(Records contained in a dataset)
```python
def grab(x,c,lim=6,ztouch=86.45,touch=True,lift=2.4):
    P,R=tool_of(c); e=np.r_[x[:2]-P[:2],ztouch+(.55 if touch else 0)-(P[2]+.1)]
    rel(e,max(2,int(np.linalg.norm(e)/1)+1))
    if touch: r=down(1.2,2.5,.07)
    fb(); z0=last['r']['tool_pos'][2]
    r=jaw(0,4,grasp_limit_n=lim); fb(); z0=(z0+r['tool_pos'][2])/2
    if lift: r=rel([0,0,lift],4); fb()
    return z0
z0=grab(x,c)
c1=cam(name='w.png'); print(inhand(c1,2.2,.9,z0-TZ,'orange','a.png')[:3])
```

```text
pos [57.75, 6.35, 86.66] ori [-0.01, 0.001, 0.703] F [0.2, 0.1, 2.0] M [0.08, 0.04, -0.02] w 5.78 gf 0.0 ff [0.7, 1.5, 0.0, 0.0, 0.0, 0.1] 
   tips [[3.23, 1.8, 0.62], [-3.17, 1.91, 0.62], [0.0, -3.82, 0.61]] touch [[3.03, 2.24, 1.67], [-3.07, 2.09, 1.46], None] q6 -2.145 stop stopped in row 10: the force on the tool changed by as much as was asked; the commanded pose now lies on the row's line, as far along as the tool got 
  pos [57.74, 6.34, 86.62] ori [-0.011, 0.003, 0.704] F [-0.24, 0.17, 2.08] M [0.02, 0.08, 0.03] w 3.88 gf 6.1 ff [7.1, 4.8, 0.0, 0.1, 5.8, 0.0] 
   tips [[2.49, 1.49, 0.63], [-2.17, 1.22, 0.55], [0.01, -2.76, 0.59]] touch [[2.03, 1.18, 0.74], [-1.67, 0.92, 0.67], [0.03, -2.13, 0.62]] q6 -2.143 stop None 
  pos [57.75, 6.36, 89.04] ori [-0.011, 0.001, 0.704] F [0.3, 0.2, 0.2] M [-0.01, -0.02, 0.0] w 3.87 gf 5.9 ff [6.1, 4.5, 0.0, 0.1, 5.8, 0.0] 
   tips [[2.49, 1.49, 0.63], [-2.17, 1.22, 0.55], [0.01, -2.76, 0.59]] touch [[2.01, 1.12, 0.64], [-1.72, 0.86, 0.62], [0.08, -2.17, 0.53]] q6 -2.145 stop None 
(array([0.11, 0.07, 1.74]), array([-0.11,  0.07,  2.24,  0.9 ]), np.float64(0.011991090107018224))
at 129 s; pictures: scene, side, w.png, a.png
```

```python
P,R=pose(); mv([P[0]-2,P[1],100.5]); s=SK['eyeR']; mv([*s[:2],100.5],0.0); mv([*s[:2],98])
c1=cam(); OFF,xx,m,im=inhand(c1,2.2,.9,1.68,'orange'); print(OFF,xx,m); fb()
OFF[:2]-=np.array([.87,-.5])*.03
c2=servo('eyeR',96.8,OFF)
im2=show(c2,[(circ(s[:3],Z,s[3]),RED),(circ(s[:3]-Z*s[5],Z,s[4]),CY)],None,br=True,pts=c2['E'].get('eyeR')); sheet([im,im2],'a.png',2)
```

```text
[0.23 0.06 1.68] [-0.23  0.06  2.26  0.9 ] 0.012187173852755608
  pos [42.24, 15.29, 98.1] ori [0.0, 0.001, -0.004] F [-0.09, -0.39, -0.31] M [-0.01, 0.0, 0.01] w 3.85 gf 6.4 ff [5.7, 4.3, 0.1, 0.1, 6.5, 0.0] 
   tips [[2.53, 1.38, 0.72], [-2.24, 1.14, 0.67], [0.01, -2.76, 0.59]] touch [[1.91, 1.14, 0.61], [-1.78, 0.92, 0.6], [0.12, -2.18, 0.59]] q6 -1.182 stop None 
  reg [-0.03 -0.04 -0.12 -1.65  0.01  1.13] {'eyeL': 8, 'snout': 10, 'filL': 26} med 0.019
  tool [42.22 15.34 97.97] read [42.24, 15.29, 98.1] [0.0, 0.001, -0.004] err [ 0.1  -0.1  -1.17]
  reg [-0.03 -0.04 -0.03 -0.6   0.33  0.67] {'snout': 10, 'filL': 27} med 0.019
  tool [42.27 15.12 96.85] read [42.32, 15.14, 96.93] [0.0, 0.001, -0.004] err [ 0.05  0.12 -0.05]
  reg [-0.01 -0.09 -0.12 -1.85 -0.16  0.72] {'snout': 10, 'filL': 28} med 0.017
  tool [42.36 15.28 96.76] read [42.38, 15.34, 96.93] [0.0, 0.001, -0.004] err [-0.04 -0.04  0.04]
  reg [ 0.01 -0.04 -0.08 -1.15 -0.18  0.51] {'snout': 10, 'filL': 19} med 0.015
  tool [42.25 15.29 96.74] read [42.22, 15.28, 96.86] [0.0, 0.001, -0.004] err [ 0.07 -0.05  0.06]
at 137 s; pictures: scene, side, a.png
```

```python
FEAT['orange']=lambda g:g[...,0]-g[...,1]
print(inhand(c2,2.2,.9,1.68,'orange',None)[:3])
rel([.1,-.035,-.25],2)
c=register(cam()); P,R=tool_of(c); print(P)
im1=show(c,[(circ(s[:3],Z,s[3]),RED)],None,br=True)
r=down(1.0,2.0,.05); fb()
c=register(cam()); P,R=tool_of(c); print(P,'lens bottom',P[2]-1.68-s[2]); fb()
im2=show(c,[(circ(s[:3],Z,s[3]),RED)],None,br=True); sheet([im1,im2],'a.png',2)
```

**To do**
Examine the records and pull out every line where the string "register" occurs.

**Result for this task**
c=register(cam()); P,R=tool_of(c); print(P)
c=register(cam()); P,R=tool_of(c); print(P,'lens bottom',P[2]-1.68-s[2]); fb()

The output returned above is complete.